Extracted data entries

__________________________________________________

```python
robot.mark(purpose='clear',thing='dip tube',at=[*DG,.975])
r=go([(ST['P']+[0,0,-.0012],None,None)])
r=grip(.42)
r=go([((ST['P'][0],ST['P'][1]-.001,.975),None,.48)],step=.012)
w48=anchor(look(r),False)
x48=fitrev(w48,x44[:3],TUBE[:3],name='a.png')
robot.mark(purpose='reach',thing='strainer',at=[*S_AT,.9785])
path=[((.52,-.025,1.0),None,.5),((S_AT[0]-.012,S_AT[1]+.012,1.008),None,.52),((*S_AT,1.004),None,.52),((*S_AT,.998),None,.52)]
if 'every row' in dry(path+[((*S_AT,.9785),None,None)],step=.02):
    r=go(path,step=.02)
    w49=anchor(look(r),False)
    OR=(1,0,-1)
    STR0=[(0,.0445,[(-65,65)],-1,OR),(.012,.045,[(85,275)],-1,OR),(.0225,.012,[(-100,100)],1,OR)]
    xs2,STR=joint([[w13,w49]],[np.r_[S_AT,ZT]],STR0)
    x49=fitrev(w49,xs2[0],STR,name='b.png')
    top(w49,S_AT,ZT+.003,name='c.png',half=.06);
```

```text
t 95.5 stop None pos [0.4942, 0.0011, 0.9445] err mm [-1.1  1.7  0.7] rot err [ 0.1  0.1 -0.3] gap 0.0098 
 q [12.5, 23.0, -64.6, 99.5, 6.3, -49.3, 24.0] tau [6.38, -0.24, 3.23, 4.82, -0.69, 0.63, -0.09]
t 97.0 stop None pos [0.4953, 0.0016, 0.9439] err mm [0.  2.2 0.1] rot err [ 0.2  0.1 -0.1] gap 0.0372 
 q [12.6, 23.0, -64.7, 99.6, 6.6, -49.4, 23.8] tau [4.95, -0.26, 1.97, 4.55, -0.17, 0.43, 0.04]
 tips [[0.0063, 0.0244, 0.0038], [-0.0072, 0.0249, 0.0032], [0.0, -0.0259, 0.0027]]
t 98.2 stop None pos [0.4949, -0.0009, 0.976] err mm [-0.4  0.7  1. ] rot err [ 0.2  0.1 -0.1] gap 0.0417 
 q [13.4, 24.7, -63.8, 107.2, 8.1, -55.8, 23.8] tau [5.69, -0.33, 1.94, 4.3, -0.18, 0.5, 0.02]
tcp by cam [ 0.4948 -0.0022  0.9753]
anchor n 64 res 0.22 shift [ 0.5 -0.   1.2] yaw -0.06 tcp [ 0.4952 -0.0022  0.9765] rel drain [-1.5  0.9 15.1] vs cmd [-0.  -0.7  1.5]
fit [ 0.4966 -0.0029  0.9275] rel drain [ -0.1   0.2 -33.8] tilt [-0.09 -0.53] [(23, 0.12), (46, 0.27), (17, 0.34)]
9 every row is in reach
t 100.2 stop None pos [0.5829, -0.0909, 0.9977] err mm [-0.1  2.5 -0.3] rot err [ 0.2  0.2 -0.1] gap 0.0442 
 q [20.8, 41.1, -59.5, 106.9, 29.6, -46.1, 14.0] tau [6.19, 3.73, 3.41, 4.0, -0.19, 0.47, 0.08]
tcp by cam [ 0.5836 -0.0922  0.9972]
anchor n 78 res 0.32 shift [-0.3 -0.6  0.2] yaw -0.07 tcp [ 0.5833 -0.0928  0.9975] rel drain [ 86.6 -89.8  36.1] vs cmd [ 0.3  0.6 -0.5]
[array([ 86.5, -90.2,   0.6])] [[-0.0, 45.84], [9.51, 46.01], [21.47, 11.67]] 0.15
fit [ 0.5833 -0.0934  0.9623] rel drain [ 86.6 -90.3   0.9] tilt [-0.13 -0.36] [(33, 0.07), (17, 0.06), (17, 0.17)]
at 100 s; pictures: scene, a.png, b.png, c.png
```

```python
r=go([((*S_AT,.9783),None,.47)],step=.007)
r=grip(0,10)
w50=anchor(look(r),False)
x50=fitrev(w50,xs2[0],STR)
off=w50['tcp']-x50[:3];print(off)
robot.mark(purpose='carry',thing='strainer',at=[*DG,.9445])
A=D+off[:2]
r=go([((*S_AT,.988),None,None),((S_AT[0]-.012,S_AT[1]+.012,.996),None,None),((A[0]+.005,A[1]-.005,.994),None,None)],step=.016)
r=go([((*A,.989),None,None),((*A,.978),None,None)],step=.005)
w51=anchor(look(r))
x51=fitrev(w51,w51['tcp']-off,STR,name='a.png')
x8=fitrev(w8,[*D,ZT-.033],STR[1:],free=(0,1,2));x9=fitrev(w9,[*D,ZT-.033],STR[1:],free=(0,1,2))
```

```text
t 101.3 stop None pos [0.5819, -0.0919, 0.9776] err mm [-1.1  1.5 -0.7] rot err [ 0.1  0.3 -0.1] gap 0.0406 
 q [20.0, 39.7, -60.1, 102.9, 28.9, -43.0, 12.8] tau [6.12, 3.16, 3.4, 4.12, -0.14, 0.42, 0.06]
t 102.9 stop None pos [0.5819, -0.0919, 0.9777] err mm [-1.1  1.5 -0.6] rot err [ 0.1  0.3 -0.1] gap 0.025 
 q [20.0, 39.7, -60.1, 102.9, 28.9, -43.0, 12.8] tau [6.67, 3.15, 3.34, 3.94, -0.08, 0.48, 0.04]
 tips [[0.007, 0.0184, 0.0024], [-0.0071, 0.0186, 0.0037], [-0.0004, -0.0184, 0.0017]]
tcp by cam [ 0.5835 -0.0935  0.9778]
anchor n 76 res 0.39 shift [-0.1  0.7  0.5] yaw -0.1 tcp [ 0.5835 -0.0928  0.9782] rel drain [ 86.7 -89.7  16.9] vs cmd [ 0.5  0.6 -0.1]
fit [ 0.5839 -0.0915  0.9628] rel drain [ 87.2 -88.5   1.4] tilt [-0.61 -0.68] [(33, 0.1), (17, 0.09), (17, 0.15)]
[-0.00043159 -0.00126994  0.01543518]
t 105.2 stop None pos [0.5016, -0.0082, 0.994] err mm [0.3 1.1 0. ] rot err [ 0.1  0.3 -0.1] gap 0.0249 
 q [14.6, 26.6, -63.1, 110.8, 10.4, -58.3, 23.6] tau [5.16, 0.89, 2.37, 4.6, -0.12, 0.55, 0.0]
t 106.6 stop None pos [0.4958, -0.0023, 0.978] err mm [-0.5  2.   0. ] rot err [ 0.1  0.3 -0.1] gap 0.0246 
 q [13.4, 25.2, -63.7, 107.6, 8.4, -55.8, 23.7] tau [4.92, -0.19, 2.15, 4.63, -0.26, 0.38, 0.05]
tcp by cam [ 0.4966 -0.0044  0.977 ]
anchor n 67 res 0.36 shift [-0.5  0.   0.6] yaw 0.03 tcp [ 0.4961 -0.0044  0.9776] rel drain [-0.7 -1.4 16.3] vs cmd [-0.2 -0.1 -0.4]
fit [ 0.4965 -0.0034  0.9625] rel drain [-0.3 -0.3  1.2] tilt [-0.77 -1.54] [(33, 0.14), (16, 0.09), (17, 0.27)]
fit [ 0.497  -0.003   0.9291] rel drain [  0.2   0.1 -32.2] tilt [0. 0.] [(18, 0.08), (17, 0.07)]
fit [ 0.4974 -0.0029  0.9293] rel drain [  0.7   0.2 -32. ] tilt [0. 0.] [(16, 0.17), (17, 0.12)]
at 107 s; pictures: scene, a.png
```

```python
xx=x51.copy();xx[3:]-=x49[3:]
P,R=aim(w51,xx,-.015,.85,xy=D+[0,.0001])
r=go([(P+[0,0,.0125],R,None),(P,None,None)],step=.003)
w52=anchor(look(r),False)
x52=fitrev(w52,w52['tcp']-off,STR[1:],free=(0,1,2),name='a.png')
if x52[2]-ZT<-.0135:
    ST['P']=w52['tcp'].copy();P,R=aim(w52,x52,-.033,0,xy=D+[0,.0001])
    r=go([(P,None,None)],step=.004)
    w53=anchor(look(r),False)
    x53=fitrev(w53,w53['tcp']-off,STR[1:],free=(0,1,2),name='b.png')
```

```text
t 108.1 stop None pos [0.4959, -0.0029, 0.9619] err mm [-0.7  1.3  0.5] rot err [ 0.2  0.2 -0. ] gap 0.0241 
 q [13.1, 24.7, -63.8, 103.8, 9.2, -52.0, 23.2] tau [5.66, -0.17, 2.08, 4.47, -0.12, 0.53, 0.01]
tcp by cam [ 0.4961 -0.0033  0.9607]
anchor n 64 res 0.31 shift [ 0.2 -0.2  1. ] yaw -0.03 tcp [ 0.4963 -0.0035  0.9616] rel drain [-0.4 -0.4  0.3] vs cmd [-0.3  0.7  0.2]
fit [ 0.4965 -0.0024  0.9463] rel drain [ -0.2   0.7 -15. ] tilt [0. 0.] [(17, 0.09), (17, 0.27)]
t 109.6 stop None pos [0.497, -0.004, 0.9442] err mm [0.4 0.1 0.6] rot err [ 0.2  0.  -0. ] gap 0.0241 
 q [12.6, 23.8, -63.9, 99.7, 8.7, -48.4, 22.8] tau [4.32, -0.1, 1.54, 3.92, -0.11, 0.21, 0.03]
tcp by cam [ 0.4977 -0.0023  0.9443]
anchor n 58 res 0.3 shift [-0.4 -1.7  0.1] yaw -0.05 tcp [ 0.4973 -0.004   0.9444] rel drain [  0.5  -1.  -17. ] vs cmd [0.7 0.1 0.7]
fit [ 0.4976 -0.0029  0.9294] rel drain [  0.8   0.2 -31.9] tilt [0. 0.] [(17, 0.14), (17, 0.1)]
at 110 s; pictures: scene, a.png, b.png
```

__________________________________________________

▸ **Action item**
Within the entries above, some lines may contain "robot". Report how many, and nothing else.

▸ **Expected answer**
3